A battery is a portable electrochemical device which can be charged with an electric current and used wherever it’s needed. From mobile phones to laptops and electric cars, batteries have become essential to our lives and are vital to store and enable the clean energy we need to tackle climate change.
Ensuring that batteries are safe and reliable at all temperatures and in all conditions, maximising their performance, and understanding how to recycle their components are all important to the economy and public well-being. But testing batteries can be extremely challenging.
“It’s important that firms get it right as this will boost sales and avoid the cost of product failures or accidents,” explains Professor Howey. “But battery testing is time-consuming, expensive, and requires specialist equipment. Until recently, there’s been no standard open-source way to store and share testing data – a major barrier to research and development.”
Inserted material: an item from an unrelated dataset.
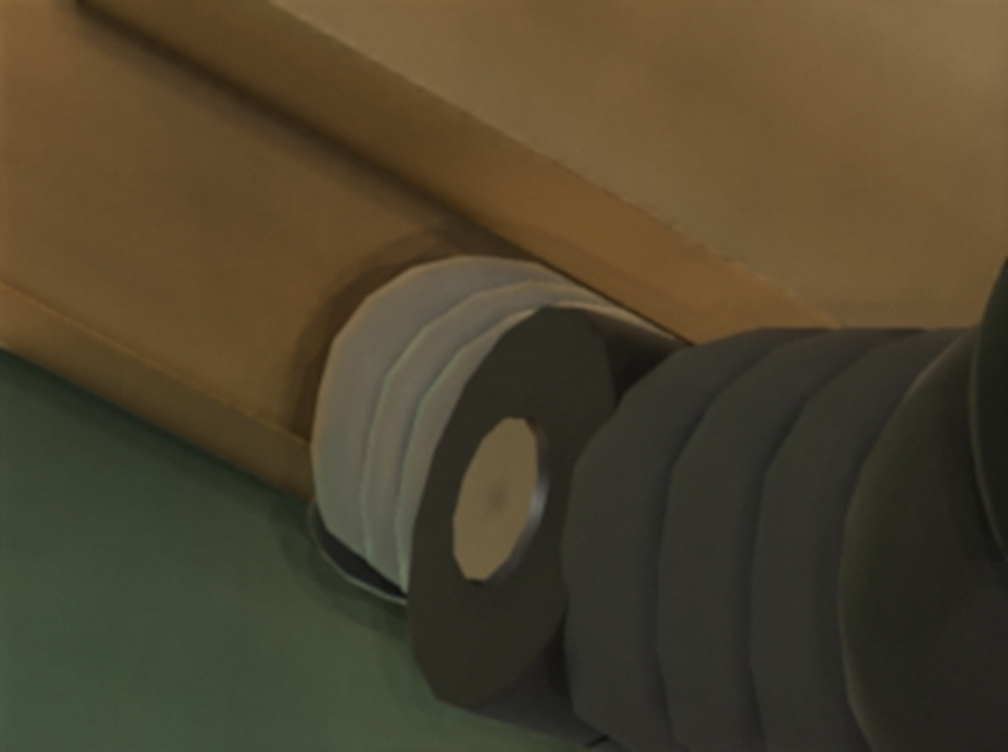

“Our aim was to develop an open-source database system which could be the ‘go to’ option for anyone working on this issue,” explains Howey. “To do this we needed to sort out some of the fundamentals of working with a huge number of non-comparable datasets and testing systems which had been developed using different methodologies.”
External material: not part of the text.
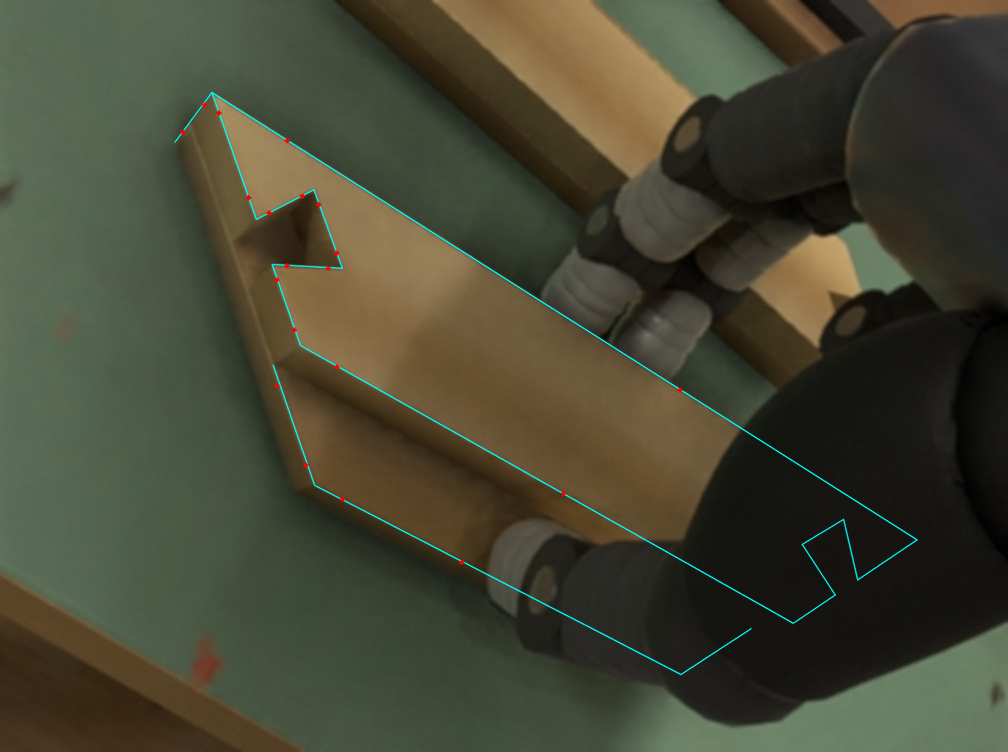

The Oxford team researched the best tools and software to declutter and organise data and worked with the Oxford Robotics Institute and Oxford Research Software Engineering Group to build a bespoke software package, Galvanalyser, which can extract data and put it into a standard format in a database.
The software was reviewed by international battery research partners to maximise usability, and firms and researchers can now install their own copy of the system and access the database through the web or via an Application Programming Interface.
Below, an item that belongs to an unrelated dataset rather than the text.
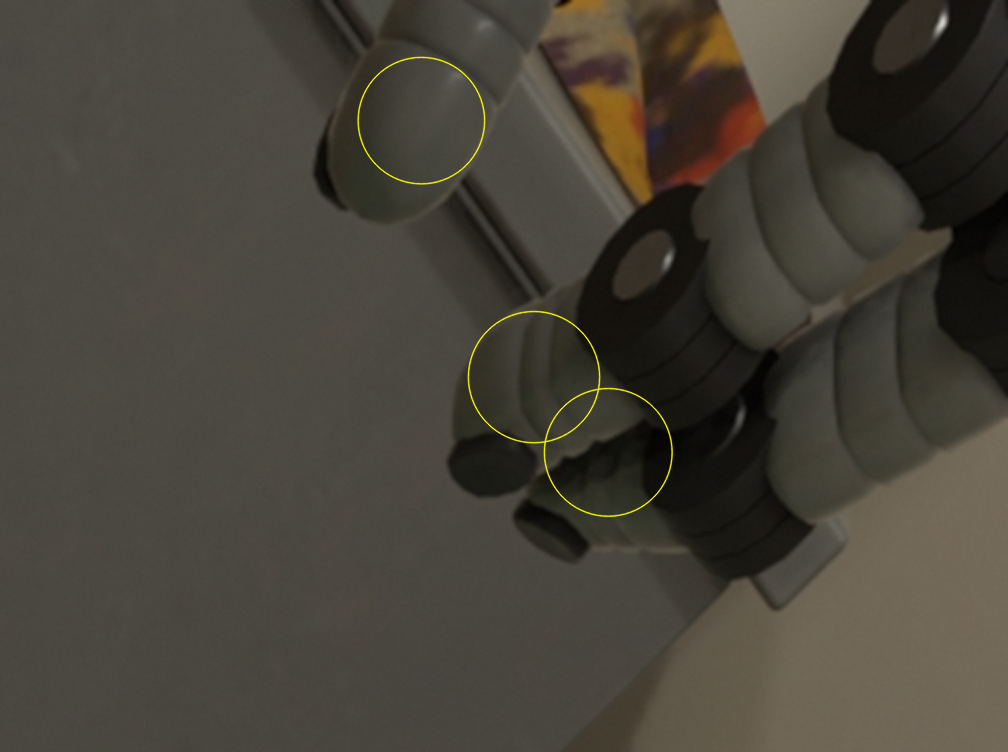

“We’re delighted that so many researchers around the world have engaged with the tool already,” says Howey. “It means that in future, data can be exchanged and analysed more easily, speeding up battery design and development. But we are really just at the start of the process. Our aim is to facilitate a worldwide knowledge exchange about battery-testing, which can help to rapidly advance the field. This work on improving lab data management complements our wider research, for example on understanding battery ageing from field data.”
“The potential of battery development is huge. Long-distance, long-life, standardised batteries for electric cars – or even light but powerful batteries for airplanes – could transform the way we travel. And being able to store wind and solar power on a massive scale would bring down the cost of renewable energy to practically nothing. These things seem impossible now, but sharing big data on battery development could help us achieve them – and move us much closer towards a clean energy future.”
This work was part of the Pitch-In project, funded until 2021 through Research England’s Connecting Capability Fund.